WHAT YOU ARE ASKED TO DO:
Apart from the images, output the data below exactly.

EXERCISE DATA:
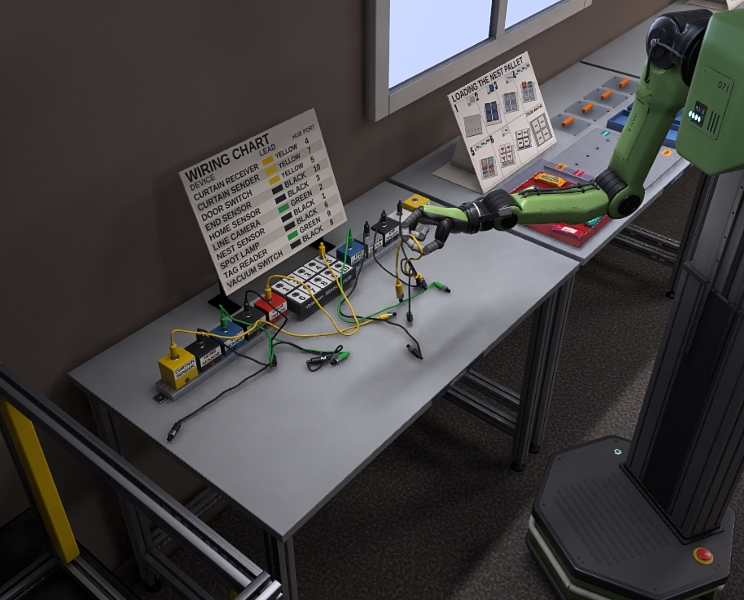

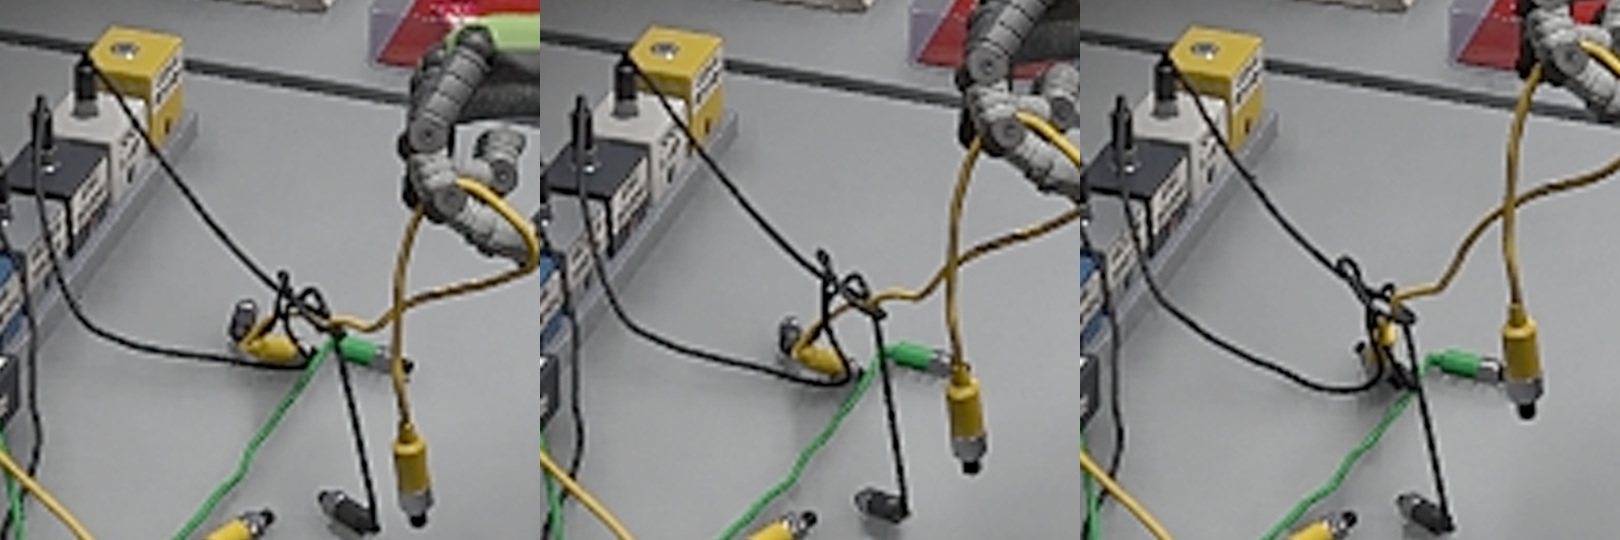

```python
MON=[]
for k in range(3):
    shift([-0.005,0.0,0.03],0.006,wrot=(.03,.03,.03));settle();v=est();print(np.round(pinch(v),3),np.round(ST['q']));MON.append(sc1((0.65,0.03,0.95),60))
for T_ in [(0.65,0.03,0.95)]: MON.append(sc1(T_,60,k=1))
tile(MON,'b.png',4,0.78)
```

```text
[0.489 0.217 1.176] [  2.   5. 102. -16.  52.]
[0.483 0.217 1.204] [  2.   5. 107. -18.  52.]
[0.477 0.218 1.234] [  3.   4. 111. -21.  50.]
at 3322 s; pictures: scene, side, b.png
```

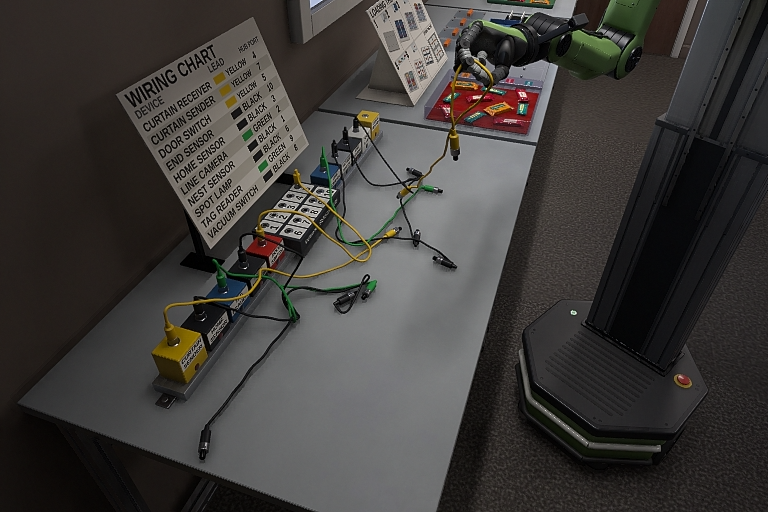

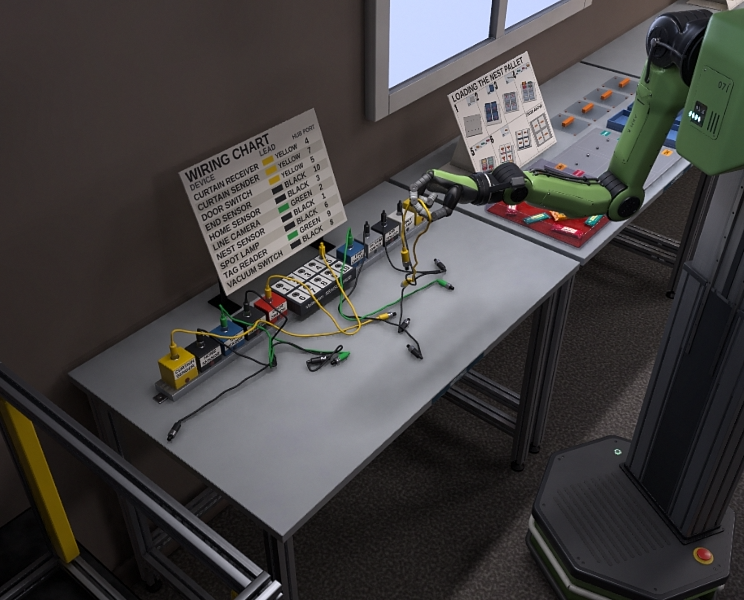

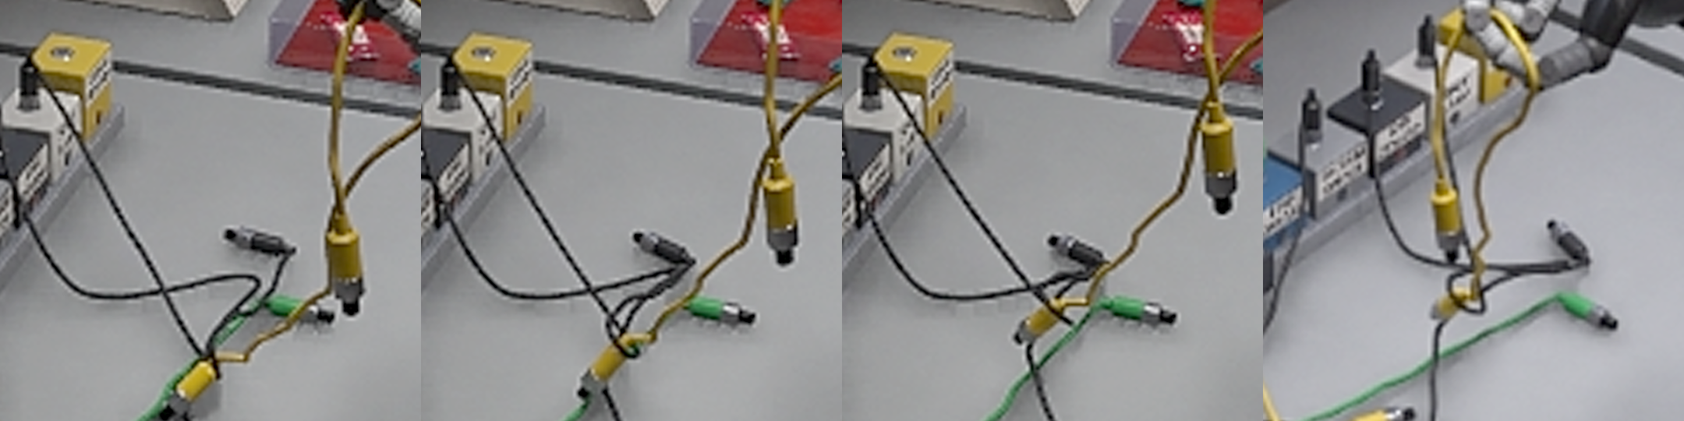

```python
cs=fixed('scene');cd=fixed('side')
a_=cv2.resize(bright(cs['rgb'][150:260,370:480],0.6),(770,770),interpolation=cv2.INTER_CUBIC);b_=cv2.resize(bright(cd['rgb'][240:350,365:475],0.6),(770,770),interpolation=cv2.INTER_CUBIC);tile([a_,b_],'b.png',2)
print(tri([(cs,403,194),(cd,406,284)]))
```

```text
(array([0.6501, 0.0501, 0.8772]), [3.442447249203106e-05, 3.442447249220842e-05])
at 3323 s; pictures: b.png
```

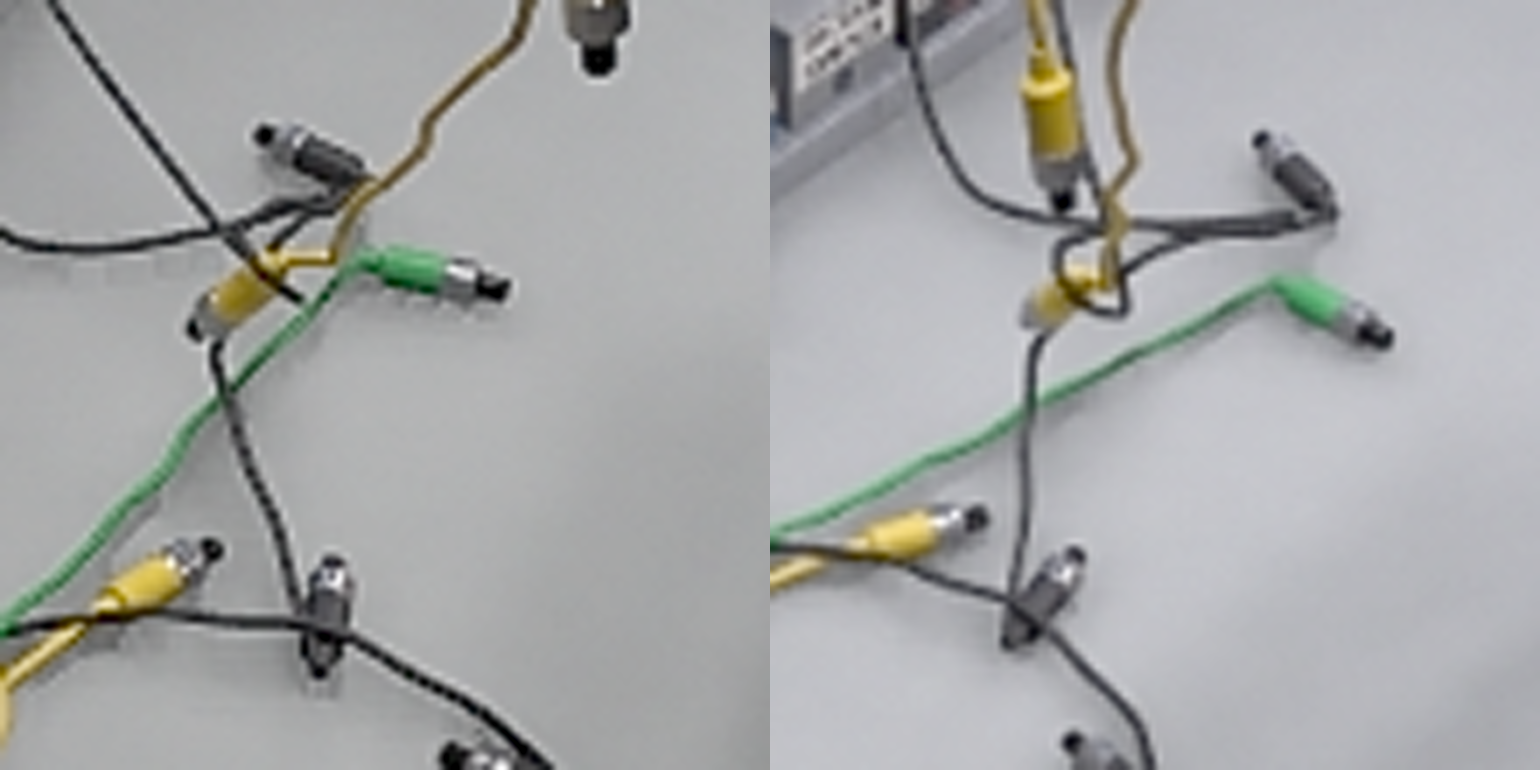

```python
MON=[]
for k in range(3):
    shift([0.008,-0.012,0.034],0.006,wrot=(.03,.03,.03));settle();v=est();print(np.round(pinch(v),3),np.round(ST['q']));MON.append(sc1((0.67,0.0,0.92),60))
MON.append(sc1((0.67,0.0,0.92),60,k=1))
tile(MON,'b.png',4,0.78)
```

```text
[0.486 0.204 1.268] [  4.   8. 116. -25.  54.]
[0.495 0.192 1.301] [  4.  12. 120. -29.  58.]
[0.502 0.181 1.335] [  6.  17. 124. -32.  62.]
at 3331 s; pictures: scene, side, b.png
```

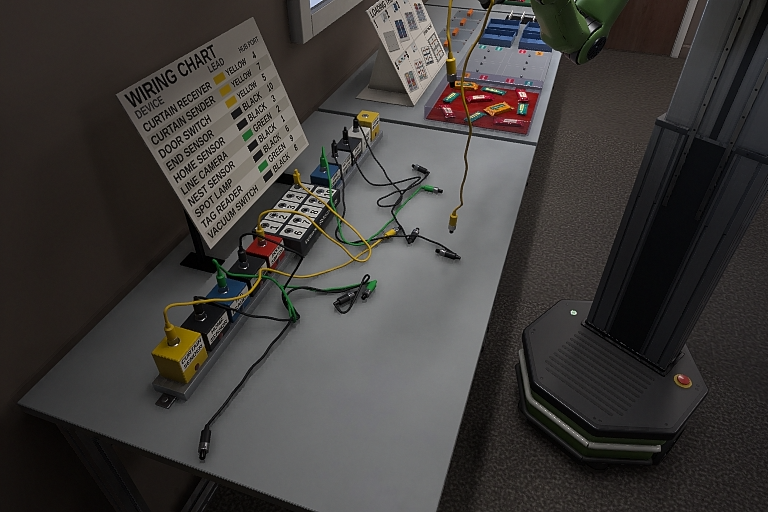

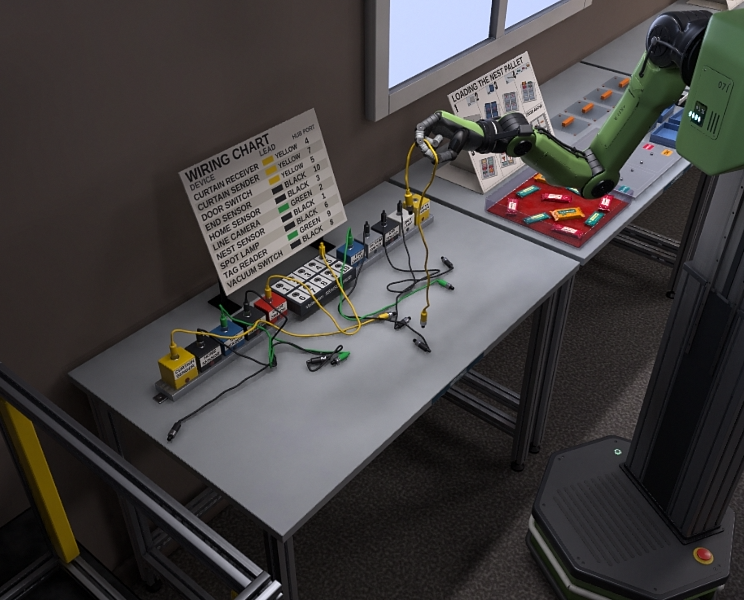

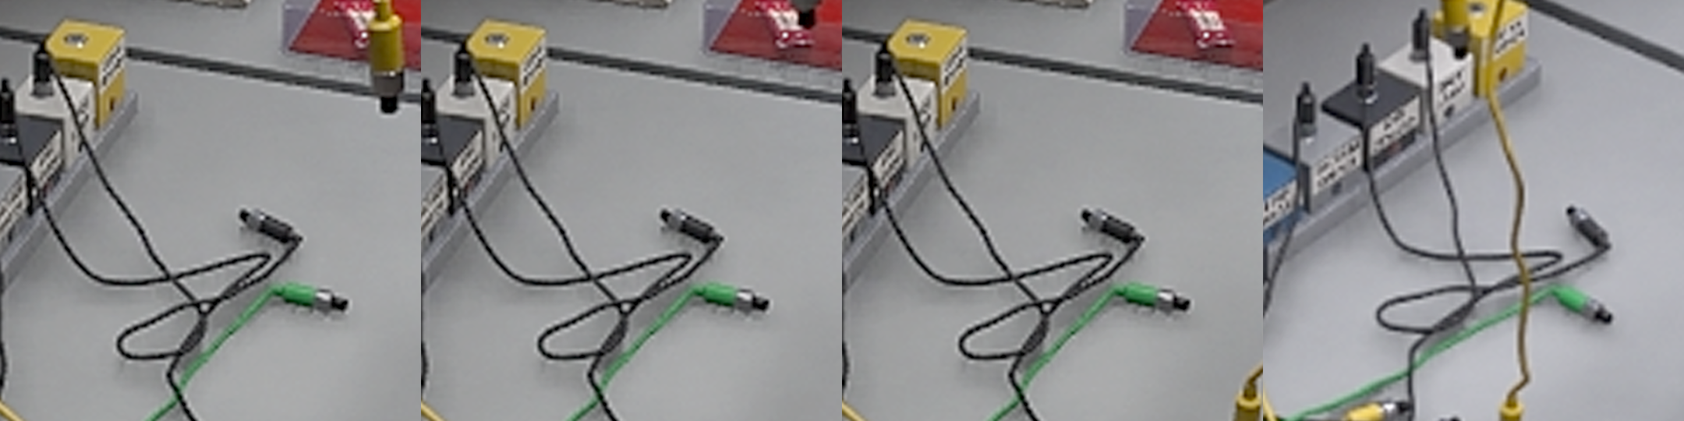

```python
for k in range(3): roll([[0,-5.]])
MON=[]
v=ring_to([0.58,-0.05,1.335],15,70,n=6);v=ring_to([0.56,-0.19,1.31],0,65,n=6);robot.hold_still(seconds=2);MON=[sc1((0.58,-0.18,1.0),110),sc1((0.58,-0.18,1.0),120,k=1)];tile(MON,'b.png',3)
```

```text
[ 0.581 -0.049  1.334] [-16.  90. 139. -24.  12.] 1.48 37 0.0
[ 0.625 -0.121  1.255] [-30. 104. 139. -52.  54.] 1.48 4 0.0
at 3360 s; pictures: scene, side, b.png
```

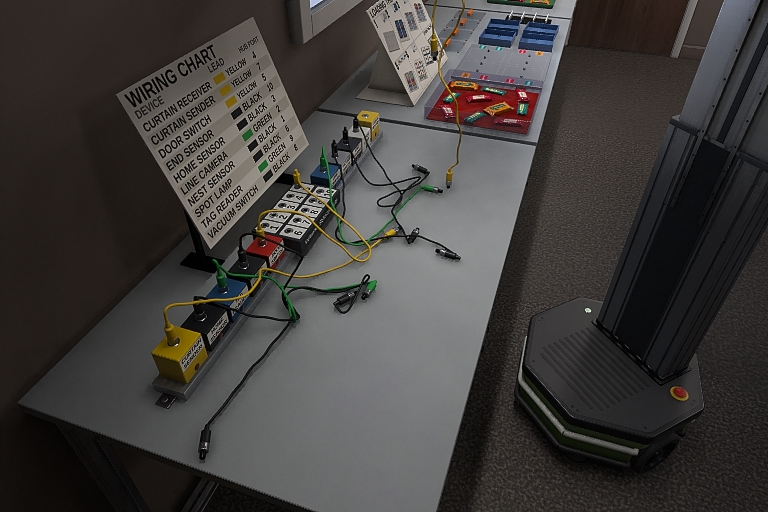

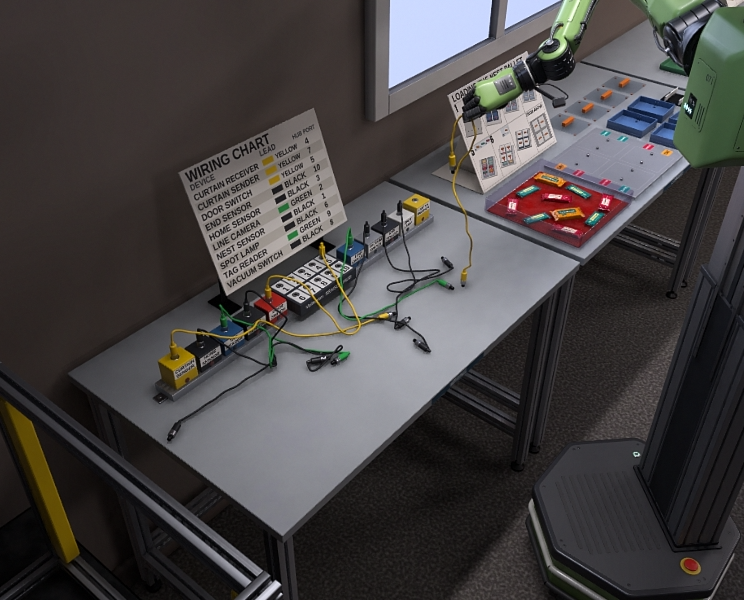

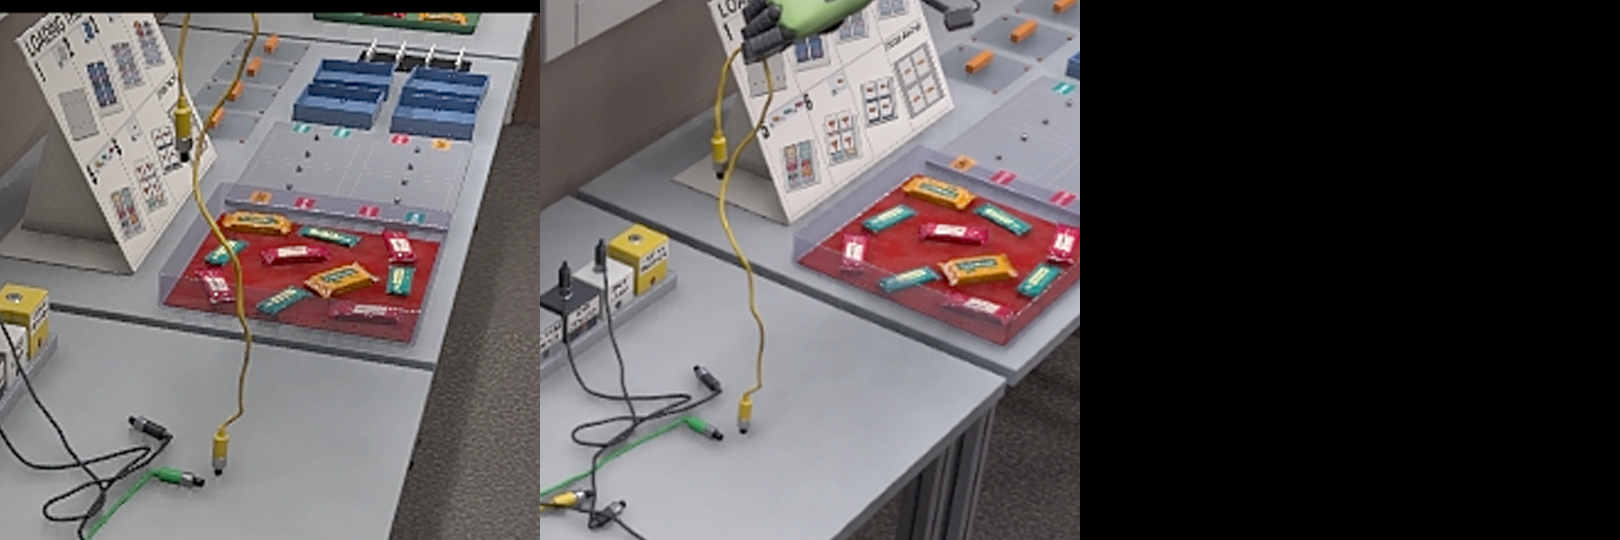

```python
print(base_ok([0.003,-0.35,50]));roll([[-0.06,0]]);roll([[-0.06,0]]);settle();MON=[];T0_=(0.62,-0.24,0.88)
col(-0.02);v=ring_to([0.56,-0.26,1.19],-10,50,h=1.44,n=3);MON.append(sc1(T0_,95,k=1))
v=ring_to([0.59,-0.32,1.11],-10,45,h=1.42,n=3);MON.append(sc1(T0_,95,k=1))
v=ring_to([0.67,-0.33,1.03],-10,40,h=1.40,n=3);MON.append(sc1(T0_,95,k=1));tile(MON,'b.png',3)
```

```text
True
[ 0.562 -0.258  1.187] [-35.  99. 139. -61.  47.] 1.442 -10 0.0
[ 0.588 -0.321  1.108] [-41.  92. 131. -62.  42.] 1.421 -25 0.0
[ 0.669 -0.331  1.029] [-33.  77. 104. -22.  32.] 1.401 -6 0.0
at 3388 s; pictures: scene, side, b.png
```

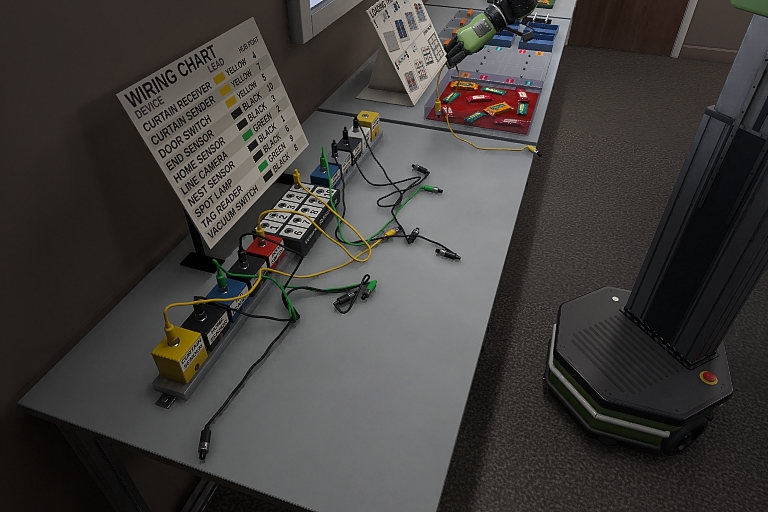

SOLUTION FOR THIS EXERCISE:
```python
MON=[]
for k in range(3):
    shift([-0.005,0.0,0.03],0.006,wrot=(.03,.03,.03));settle();v=est();print(np.round(pinch(v),3),np.round(ST['q']));MON.append(sc1((0.65,0.03,0.95),60))
for T_ in [(0.65,0.03,0.95)]: MON.append(sc1(T_,60,k=1))
tile(MON,'b.png',4,0.78)
```

```text
[0.489 0.217 1.176] [  2.   5. 102. -16.  52.]
[0.483 0.217 1.204] [  2.   5. 107. -18.  52.]
[0.477 0.218 1.234] [  3.   4. 111. -21.  50.]
at 3322 s; pictures: scene, side, b.png
```




```python
cs=fixed('scene');cd=fixed('side')
a_=cv2.resize(bright(cs['rgb'][150:260,370:480],0.6),(770,770),interpolation=cv2.INTER_CUBIC);b_=cv2.resize(bright(cd['rgb'][240:350,365:475],0.6),(770,770),interpolation=cv2.INTER_CUBIC);tile([a_,b_],'b.png',2)
print(tri([(cs,403,194),(cd,406,284)]))
```

```text
(array([0.6501, 0.0501, 0.8772]), [3.442447249203106e-05, 3.442447249220842e-05])
at 3323 s; pictures: b.png
```


```python
MON=[]
for k in range(3):
    shift([0.008,-0.012,0.034],0.006,wrot=(.03,.03,.03));settle();v=est();print(np.round(pinch(v),3),np.round(ST['q']));MON.append(sc1((0.67,0.0,0.92),60))
MON.append(sc1((0.67,0.0,0.92),60,k=1))
tile(MON,'b.png',4,0.78)
```

```text
[0.486 0.204 1.268] [  4.   8. 116. -25.  54.]
[0.495 0.192 1.301] [  4.  12. 120. -29.  58.]
[0.502 0.181 1.335] [  6.  17. 124. -32.  62.]
at 3331 s; pictures: scene, side, b.png
```




```python
for k in range(3): roll([[0,-5.]])
MON=[]
v=ring_to([0.58,-0.05,1.335],15,70,n=6);v=ring_to([0.56,-0.19,1.31],0,65,n=6);robot.hold_still(seconds=2);MON=[sc1((0.58,-0.18,1.0),110),sc1((0.58,-0.18,1.0),120,k=1)];tile(MON,'b.png',3)
```

```text
[ 0.581 -0.049  1.334] [-16.  90. 139. -24.  12.] 1.48 37 0.0
[ 0.625 -0.121  1.255] [-30. 104. 139. -52.  54.] 1.48 4 0.0
at 3360 s; pictures: scene, side, b.png
```




```python
print(base_ok([0.003,-0.35,50]));roll([[-0.06,0]]);roll([[-0.06,0]]);settle();MON=[];T0_=(0.62,-0.24,0.88)
col(-0.02);v=ring_to([0.56,-0.26,1.19],-10,50,h=1.44,n=3);MON.append(sc1(T0_,95,k=1))
v=ring_to([0.59,-0.32,1.11],-10,45,h=1.42,n=3);MON.append(sc1(T0_,95,k=1))
v=ring_to([0.67,-0.33,1.03],-10,40,h=1.40,n=3);MON.append(sc1(T0_,95,k=1));tile(MON,'b.png',3)
```

```text
True
[ 0.562 -0.258  1.187] [-35.  99. 139. -61.  47.] 1.442 -10 0.0
[ 0.588 -0.321  1.108] [-41.  92. 131. -62.  42.] 1.421 -25 0.0
[ 0.669 -0.331  1.029] [-33.  77. 104. -22.  32.] 1.401 -6 0.0
at 3388 s; pictures: scene, side, b.png
```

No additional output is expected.